You pay substantially more out-of-pocket to see providers outside the network with a preferred provider organization or PPO plan. Except in special circumstances, you typically pay for the full cost of services for providers outside the network with a health maintenance organization (HMO) plan.
4. Understand that your employer doesn’t have to offer coverage in 2014, and it won’t have to offer coverage to your spouse
Starting in 2015, the Patient Protection and Affordable Care Act will require employers with at least 50 workers to provide affordable health insurance for workers and their dependents or pay a penalty. The so-called employer mandate was supposed to go into effect in 2014, but the Obama administration delayed implementation for a year.
Still, most employers are gearing up for the mandate, and there’s one tricky technicality you should know. The federal government will define dependents as children, not spouses. So even when the employer mandate goes into effect, your workplace won’t have to offer coverage to your spouse.

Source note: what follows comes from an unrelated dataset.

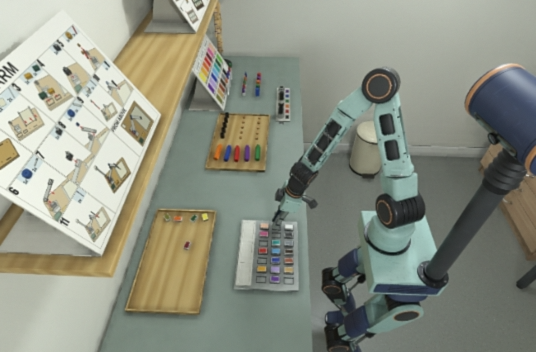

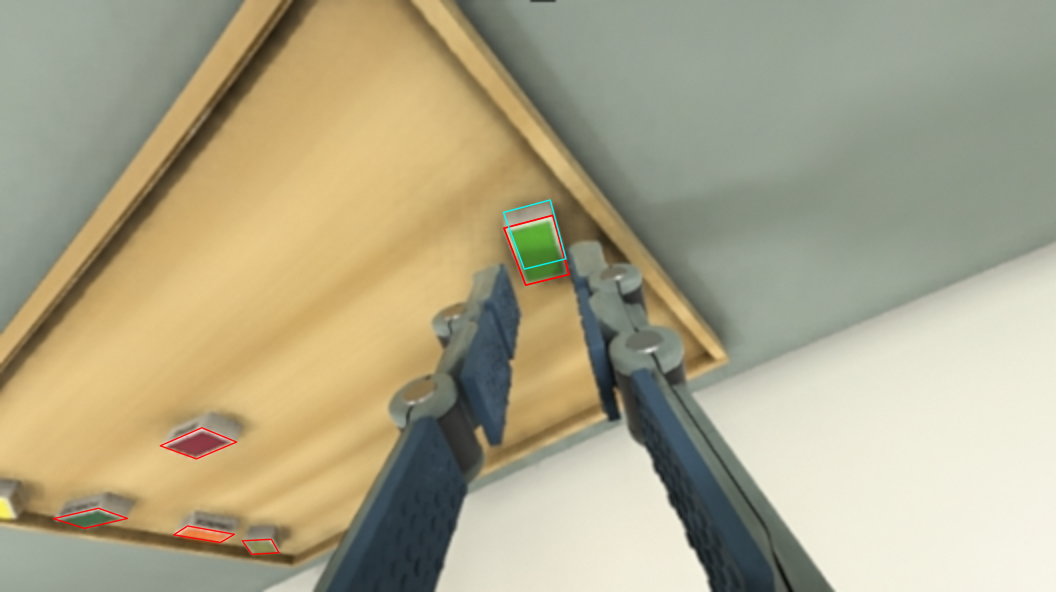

Nobody knows yet how this will play out, but Anderson-Wallis says she doesn’t think the definition of “dependent” will have much impact.

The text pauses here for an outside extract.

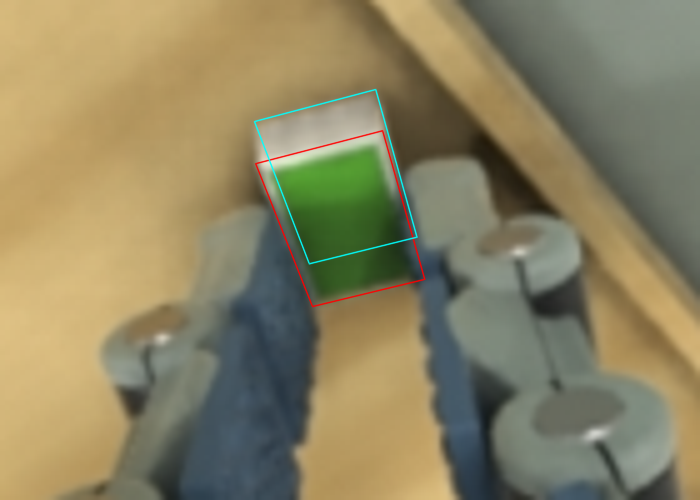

“I don’t think we’ll see large employers not continue to cover spouses,” she says. “Benefits are seen as a way to attract and retain employees.”
If your spouse isn’t eligible for employer-sponsored coverage, then he or she will qualify for a tax credit to save money on a health plan in the new marketplace if your household income is less than 400 percent of the federal poverty level.
5. Crunch the numbers and pick the health insurance plan with the best value
Compare the out-of-pocket costs of each health plan if your employer offers a choice of plans. Your costs include:
- Doctor visits, urgent care and emergency room co-payments.
- Coinsurance — the percentage the health plan pays after you satisfy the deductible.
- Prescription drug co-payments or coinsurance.
- Your portion of the premium.
Consider how often you go to the doctor, the medicines you take and what services you might need in the next year. Run some scenarios to see how much each health plan would cost, and choose one that meets your unique needs.
“Don’t just roll the dice without calculating,” Anderson-Wallis says.